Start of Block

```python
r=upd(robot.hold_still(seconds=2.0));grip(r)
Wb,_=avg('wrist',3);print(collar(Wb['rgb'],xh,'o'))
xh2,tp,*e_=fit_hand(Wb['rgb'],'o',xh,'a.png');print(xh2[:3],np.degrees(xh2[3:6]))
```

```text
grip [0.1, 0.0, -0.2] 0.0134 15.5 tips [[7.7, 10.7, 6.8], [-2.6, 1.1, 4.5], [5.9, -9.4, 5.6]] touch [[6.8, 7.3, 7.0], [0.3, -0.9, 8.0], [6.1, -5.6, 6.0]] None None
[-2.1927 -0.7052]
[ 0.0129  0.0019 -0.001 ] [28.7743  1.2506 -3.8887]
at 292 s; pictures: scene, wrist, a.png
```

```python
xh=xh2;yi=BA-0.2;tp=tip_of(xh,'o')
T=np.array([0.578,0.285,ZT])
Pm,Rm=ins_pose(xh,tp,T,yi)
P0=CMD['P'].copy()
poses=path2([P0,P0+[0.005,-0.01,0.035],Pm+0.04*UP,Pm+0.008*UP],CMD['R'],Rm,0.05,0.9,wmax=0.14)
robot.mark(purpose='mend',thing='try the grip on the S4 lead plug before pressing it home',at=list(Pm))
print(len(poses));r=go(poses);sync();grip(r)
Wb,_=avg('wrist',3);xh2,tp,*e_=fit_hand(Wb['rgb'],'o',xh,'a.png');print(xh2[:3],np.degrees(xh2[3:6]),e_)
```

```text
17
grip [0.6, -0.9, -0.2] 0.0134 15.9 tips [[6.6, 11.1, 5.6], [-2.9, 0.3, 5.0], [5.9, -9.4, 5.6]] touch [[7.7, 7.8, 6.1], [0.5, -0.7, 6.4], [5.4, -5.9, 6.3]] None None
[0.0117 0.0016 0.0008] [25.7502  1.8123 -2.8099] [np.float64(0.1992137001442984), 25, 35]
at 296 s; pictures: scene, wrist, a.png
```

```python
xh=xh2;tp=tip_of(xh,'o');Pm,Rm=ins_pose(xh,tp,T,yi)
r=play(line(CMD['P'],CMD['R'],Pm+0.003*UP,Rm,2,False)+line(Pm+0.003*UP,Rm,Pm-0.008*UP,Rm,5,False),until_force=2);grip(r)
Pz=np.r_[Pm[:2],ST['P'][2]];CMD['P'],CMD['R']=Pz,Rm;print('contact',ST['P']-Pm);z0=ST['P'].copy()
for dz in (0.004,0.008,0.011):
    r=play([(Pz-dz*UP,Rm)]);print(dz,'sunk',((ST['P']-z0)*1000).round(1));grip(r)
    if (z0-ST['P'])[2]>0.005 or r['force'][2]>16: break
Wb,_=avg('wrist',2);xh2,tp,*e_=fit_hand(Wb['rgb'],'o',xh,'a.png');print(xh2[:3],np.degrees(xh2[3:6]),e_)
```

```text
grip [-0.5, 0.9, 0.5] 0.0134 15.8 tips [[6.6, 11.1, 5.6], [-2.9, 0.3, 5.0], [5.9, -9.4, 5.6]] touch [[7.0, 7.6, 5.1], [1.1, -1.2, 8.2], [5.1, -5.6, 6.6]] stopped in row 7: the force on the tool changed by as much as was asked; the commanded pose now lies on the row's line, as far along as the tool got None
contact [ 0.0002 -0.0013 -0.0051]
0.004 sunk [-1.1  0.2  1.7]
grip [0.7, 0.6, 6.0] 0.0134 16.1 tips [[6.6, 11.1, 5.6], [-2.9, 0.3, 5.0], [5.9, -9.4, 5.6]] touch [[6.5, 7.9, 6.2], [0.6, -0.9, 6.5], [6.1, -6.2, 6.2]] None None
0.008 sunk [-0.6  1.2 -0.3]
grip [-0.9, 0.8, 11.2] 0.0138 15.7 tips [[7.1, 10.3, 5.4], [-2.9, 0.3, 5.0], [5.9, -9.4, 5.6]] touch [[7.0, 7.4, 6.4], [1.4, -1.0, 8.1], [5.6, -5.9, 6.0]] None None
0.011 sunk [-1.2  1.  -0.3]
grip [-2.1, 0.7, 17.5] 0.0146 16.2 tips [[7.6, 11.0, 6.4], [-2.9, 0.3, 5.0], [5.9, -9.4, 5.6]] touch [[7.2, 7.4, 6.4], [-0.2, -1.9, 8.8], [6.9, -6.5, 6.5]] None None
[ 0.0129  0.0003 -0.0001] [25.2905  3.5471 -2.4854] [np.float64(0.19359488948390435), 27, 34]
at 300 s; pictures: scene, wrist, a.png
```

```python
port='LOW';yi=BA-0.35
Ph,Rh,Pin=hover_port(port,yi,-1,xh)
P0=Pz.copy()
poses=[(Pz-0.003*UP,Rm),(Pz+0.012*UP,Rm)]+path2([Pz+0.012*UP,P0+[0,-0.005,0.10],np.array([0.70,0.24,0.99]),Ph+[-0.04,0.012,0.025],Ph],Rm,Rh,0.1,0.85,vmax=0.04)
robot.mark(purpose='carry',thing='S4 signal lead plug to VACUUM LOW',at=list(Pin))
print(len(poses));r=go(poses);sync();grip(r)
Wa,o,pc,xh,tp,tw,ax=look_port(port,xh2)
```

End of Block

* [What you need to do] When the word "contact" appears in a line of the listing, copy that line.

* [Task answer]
Pz=np.r_[Pm[:2],ST['P'][2]];CMD['P'],CMD['R']=Pz,Rm;print('contact',ST['P']-Pm);z0=ST['P'].copy()
contact [ 0.0002 -0.0013 -0.0051]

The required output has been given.